Wednesday, October 12, 2011

Not cynical, just very amused!

The interview process is a strange thing to consider. The power dynamics alone are bewildering. In my experience, it creates a situation wherein college educated, highly trained, perpetually lied to individuals compete for coveted positions of power whereby they can puppeteer the next round of employment-pleading peons. It works this way: You take a standard 9’’x14’’ sheet of (digital) paper, on which you showcase your most useful assets, things like $100,000 social clubs (pick any 4-year college) and an ability to generate, consolidate, appraise, or any other conglomeration of buzz-word-soup. You know...things that really highlight your value as a human being. You send this off to some unknown face, glowing blue in the light of their own computer-lit cubical. You hope that, by some act of the gods, you chose some word or reference that catches their attention, because it is in these empty details that choices seem to be made. I have been invited to interviews for such impressive reasons as my husband babysat a board members sons or I professed a certain denomination in a past life or, my favorite, the administrative assistant is also named Renee Smith. So you throw on an over priced business suit that makes you feel like Don Quixote in its impracticality to the needs you aim to meet as a social worker, and spout the most obsequious bullshit that comes to mind, sounding like a copious asshole.
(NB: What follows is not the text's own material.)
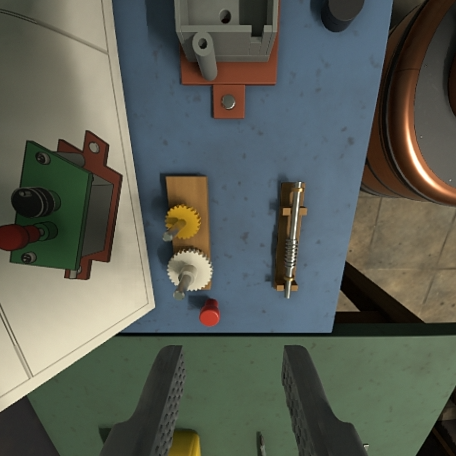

After you leave, you spend the next week or month (depending on the employer's sense of urgency or decency) re-living every detail of the experience, since your head is a proverbial clown car of self-doubts. Again and again you ask yourself, "Did I really try to fist bump the executive director?", but in reality, you are more concerned that you wont be considered for the position because you had the audacity to voice your concern that in every act of charity agencies like this 'commit', there lies the potential to undercut real social change. But not only are you 'ok' with this entire process, you thrive under it, because it judges you according to society's standards, which you have been raised to recognize and embrace. It beats the alternative of watching all you've worked for die away, even if that death is your only hope at real life.